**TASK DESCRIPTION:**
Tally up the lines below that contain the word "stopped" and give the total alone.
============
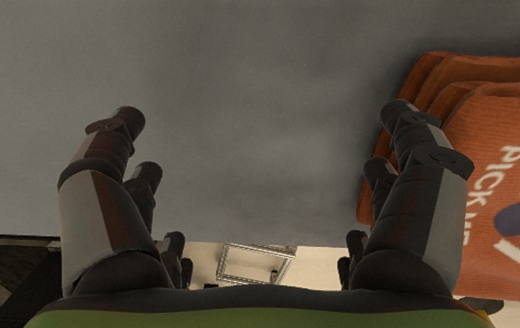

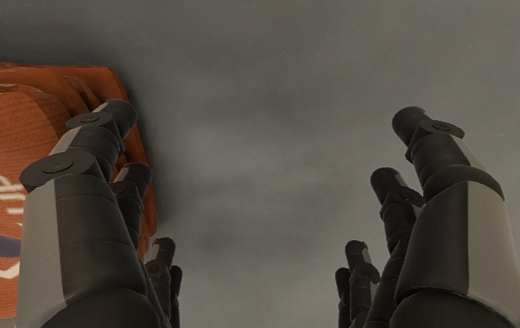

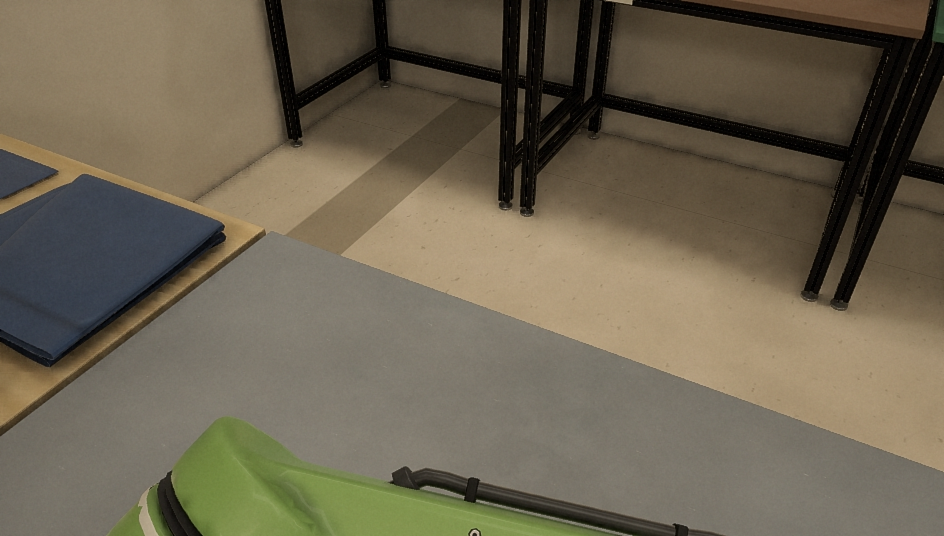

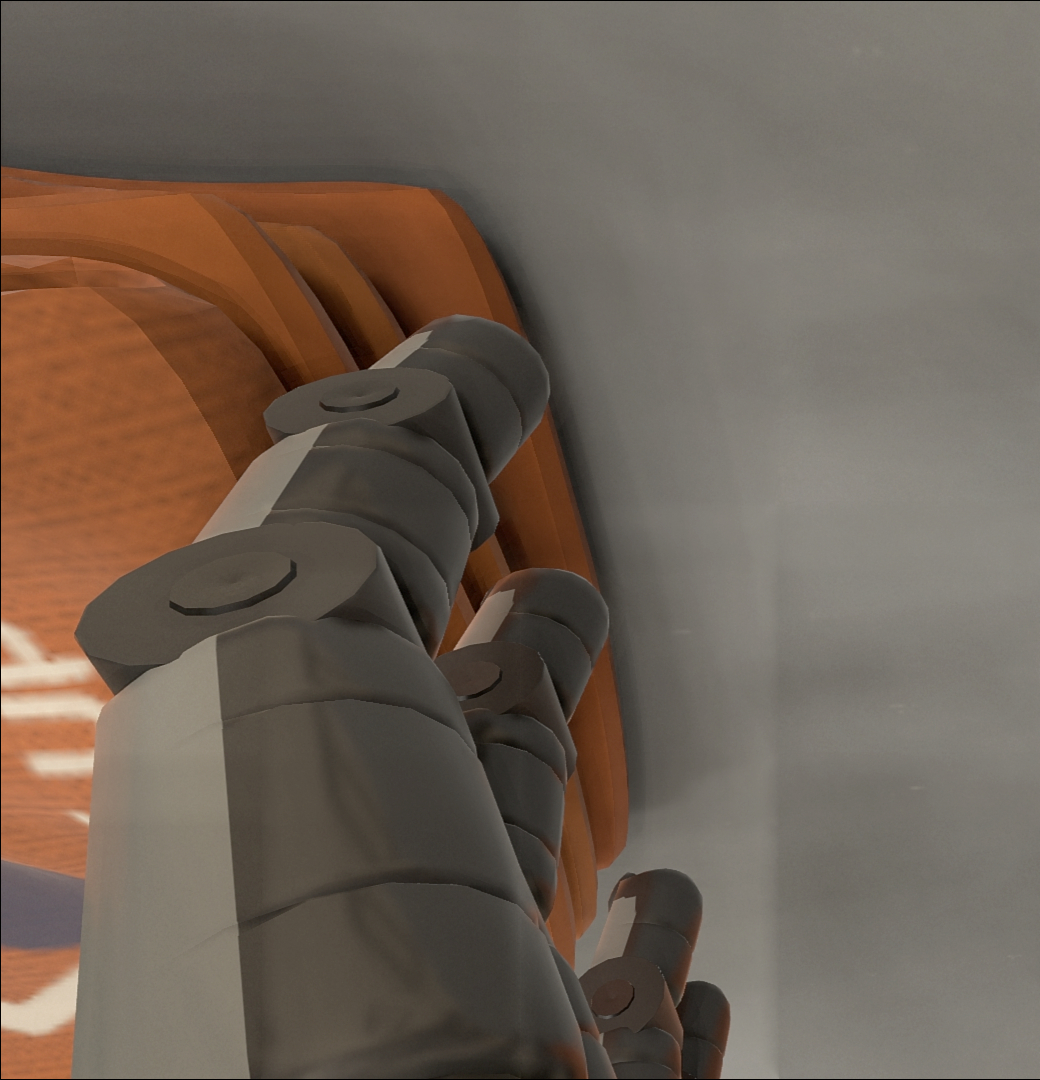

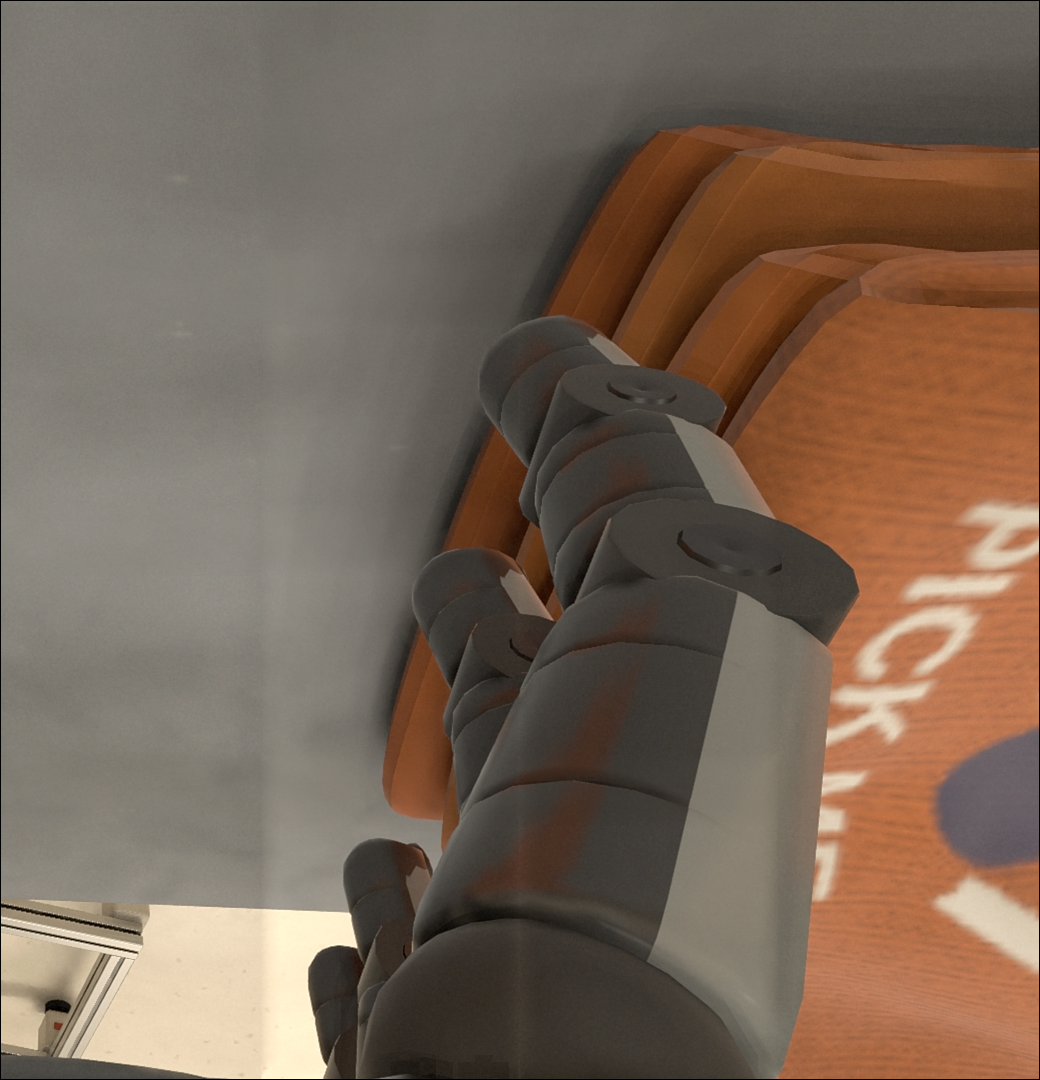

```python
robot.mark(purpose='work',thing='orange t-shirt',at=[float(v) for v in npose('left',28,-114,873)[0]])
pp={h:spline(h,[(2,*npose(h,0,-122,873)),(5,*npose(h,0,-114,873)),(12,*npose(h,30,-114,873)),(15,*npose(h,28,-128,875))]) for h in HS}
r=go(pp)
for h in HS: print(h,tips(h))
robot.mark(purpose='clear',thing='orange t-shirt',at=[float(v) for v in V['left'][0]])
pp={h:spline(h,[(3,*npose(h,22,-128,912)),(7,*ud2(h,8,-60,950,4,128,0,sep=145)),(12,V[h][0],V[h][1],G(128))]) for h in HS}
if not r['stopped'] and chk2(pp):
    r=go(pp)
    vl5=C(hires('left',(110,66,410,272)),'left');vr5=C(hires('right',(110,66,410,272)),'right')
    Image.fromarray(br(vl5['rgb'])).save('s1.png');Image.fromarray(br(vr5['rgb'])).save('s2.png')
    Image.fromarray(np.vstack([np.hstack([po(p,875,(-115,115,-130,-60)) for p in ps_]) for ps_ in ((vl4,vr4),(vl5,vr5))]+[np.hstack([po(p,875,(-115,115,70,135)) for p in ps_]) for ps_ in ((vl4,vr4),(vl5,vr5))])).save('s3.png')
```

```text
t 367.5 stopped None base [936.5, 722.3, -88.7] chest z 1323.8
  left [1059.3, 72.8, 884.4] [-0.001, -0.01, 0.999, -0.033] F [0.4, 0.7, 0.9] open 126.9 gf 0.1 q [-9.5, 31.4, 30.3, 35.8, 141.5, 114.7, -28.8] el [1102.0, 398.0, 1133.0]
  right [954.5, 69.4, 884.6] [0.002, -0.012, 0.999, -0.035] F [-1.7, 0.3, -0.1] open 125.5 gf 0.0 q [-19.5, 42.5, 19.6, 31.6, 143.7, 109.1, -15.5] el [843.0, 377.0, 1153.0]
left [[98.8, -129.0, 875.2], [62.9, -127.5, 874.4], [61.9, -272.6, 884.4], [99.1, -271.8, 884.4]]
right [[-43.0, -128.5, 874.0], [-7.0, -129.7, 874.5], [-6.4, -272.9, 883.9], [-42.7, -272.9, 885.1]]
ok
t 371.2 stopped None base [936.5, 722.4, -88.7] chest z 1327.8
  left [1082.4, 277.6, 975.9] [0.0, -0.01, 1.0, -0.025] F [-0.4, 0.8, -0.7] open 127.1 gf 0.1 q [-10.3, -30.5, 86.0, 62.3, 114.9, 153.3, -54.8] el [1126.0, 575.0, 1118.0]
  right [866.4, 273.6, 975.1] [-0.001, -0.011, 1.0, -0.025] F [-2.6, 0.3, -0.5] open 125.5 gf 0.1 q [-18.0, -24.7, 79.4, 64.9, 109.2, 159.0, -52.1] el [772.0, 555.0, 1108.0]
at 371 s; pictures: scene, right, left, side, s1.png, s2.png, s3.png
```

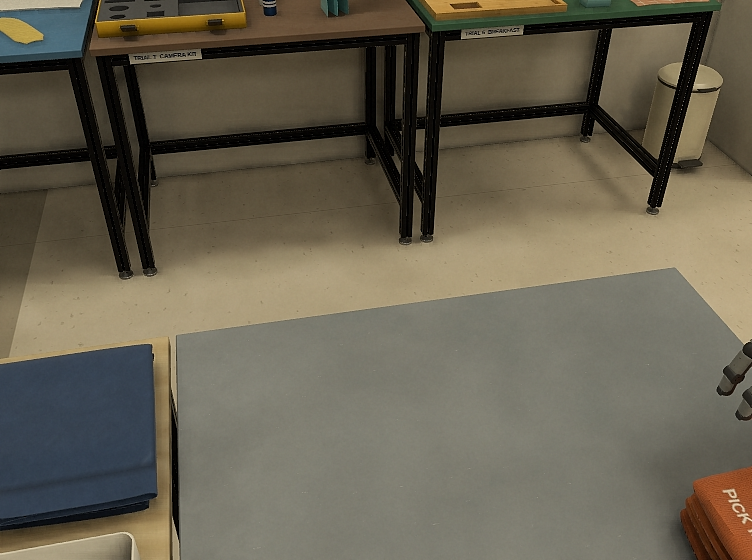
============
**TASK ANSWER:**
3